Um dos recursos narrativos nada convencionais aplicados ao romance, foi o de contar o retorno para Tejuco e a visita ao túmulo de Heitor de múltiplas e diferentes formas, algumas vezes complementares e outras contraditórias, em cada capítulo, acrescentando camadas à história e preparando o leitor para um final surpreendente.

"você lamenta, quase em silêncio, com o rumor vexado de um orgulho que já não presta para mais nada, que ainda é virgem, que precisa encontrar uma mulher, com quem deverá, durante uma noite, por várias vezes, descobrir um pretexto para se retirar do mundo de cabeça erguida, que ainda precisa ouvir o próximo disco de sua banda favorita, a próxima versão do seu jogo favorito, a próxima edição de sua revista favorita, a próxima qualquer coisa favorita que o deixe conectado por mais um tempo a este ar saturado e que o faça esperar a novidade seguinte e, ainda que não haja novidade seguinte, ainda que tudo seja somente uma repetição dos mesmos fatos, só que de roupa nova, ainda assim você merece experimentar, nem que seja apenas para se certificar de que não há nada de novo e que você está enjoado de tudo, você merece, amigo, [...]" (p. 75)

Mas, afinal, qual seria o privilégio dos mortos?
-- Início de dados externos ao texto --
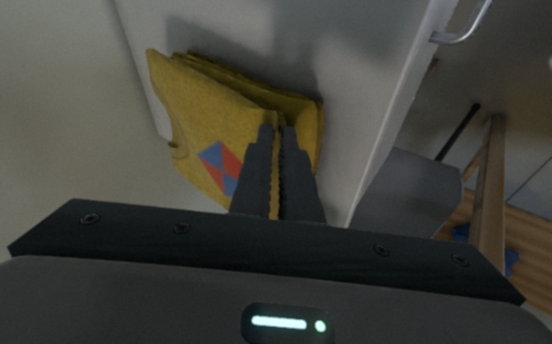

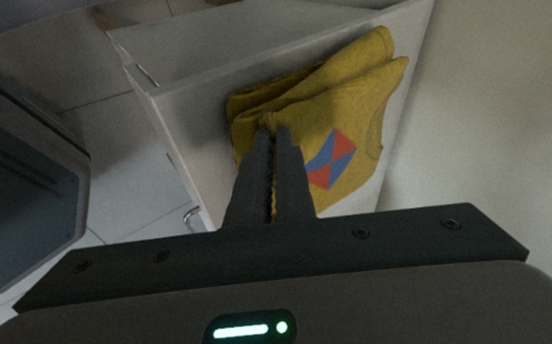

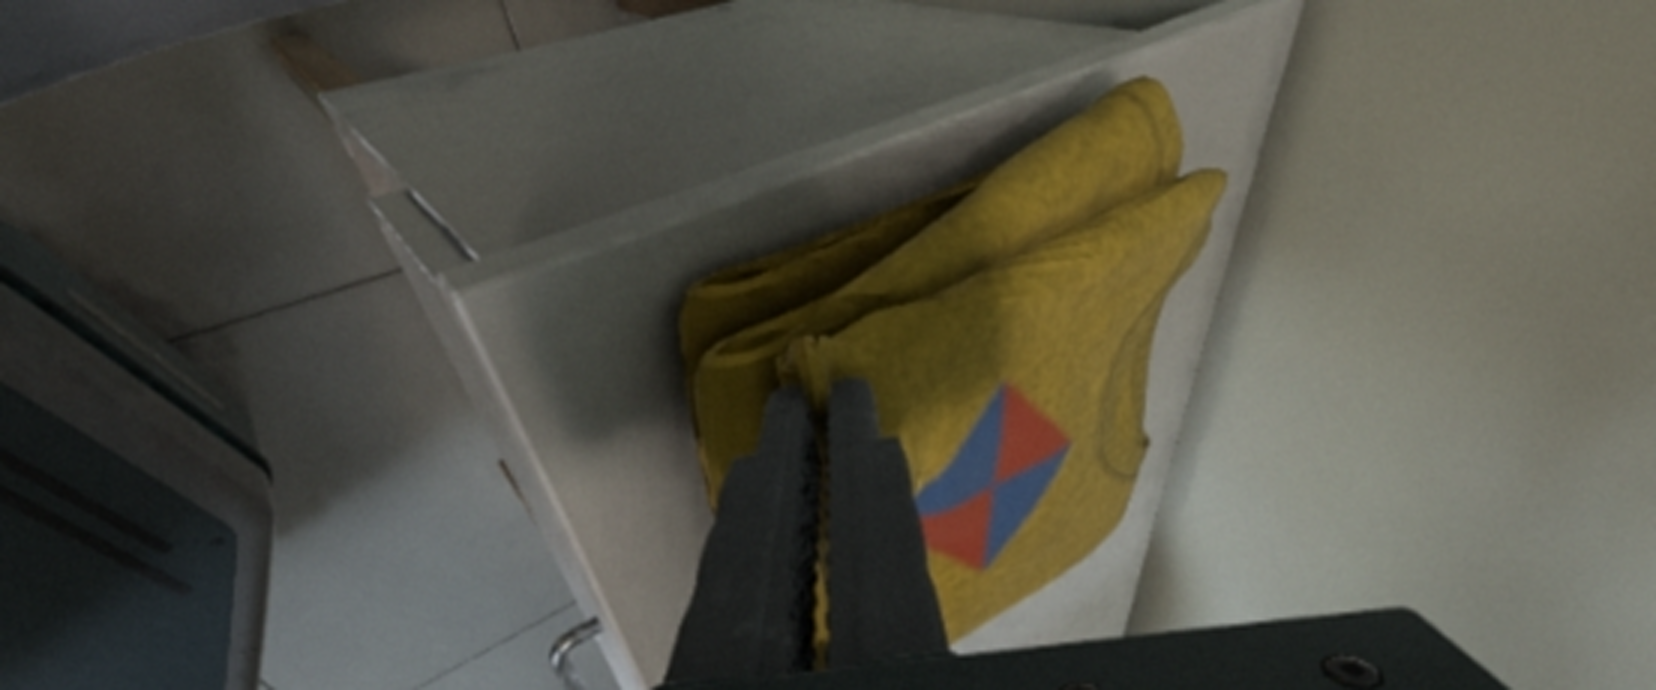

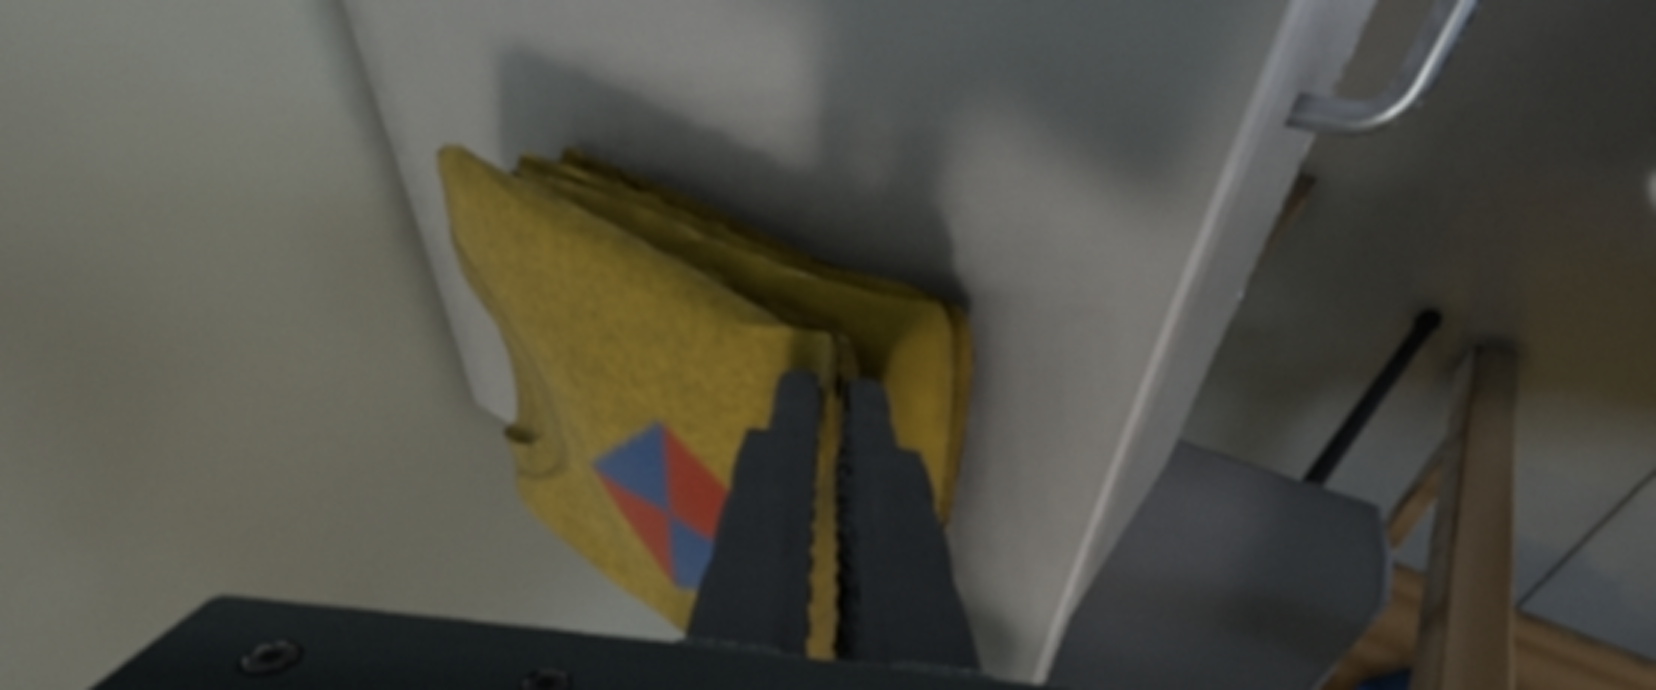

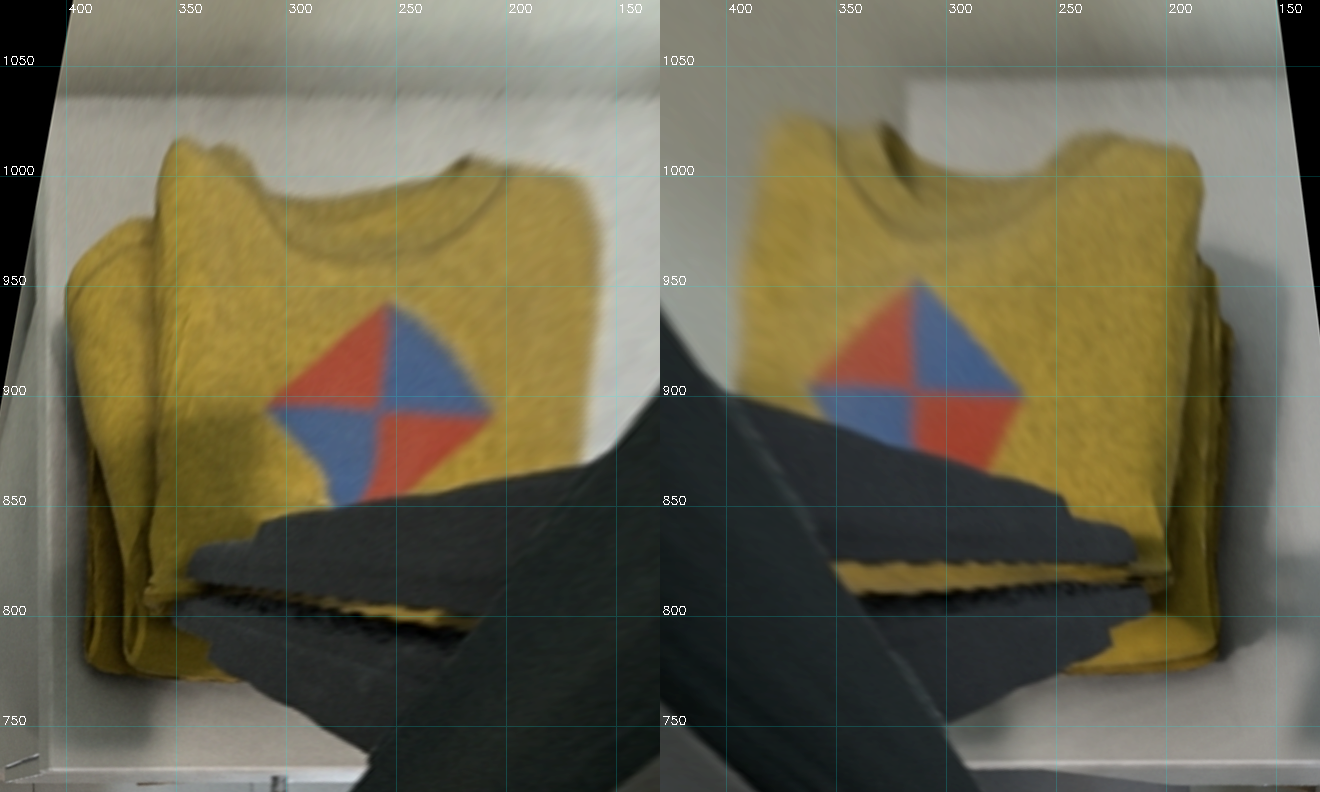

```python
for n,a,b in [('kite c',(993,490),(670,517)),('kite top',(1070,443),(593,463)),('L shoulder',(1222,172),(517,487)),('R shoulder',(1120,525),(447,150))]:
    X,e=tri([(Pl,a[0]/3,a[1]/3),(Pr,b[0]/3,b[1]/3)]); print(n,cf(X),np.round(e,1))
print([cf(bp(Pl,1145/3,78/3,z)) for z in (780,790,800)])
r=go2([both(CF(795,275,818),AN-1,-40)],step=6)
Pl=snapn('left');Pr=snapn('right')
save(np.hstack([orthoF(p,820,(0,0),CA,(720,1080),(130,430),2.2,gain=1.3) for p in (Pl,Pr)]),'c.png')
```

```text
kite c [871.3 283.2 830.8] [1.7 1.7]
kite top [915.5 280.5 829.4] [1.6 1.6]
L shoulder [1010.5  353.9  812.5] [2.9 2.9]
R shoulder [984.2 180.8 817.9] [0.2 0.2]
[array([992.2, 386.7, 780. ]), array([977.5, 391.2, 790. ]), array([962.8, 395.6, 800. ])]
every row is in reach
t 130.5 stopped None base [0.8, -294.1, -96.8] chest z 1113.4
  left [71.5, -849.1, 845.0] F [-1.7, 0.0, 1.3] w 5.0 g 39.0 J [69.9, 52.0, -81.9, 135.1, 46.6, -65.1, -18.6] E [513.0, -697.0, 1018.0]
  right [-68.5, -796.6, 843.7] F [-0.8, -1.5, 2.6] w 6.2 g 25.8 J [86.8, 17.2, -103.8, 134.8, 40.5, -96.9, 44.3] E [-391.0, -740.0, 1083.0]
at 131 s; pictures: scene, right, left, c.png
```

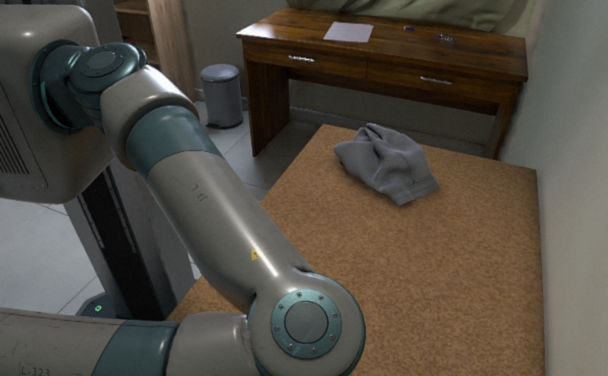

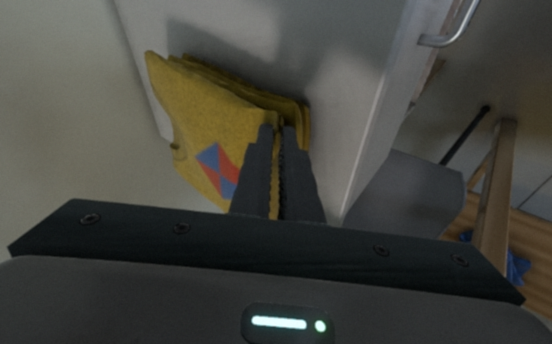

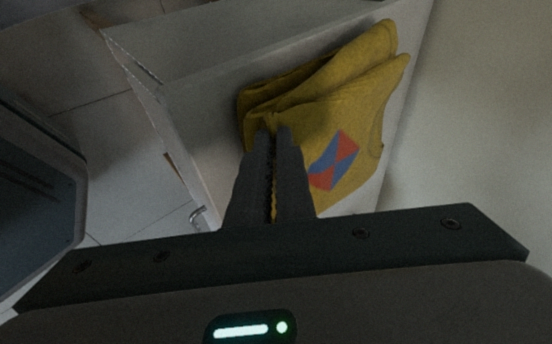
O esquecimento ou desconhecimento do seu estado, talvez, como nesta passagem em que Heitor, condenado por uma doença fatal, cita o eclesiastes: "os vivos sabem que morrerão, mas os mortos não sabem coisa nenhuma, e hoje estou vivo, acrescenta ele, mas amanhã ou mesmo daqui a pouco posso morrer e de uma maneira ou de outra, o que experimentarei é o esquecimento e não pode haver dor no esquecimento e, se não há dor, por que existiria sofrimento?". 

De fato, a morte é o tema central neste audacioso e sofisticado romance que incomoda e faz pensar, independente de abordagens religiosas ou filosóficas. Segundo Nietzsche, que inspirou o título: "O privilégio dos mortos é não ter que morrer novamente", um argumento retórico difícil de contestar e que o autor soube desenvolver com originalidade.

era como se uma crosta de beatitude, um campo de força de silêncios e humildades e regras e manhas me impedisse de resgatar o medo, de pressentir a revolta contra aquela supuração a deixar um rastro de tabus acompanhando a palavra 'morte', era como se assim, detrás dessa convicção inquebrantável, da coragem, do altruísmo, heitor, fosse mais fácil conquistar o que desejasse, porque, o mundo se compadece com o inevitável, o mundo se rende quando um câncer ou um acidente ou uma dengue hemorrágica ou uma pneumonia abrevia uma existência, esse mundo, por pior que esteja, ainda se compadece com determinados inconvenientes, [...] (p. 123)

O encontro entre vivos e mortos está para acontecer no cemitério da cidade de Tejuco para onde o nosso protagonista se dirige com outros personagens, impulsionados por uma mistura explosiva de álcool e drogas.

Sobre o autor: Whisner Fraga é mineiro de Ituiutaba. Autor de "As espirais de outubro", romance, Nankin, 2007, "Abismo poente", contos, Ficções, 2009, "Lúcifer e outros subprodutos do medo", Penalux, 2017, entre outros livros. Participou das antologias "Os cem menores contos brasileiros do século, organizada por Marcelino Freire e "Geração zero zero", organizada por Nelson de Oliveira. Teve contos traduzidos para o inglês, árabe e alemão. "O privilégio dos mortos" é sua décima obra publicada.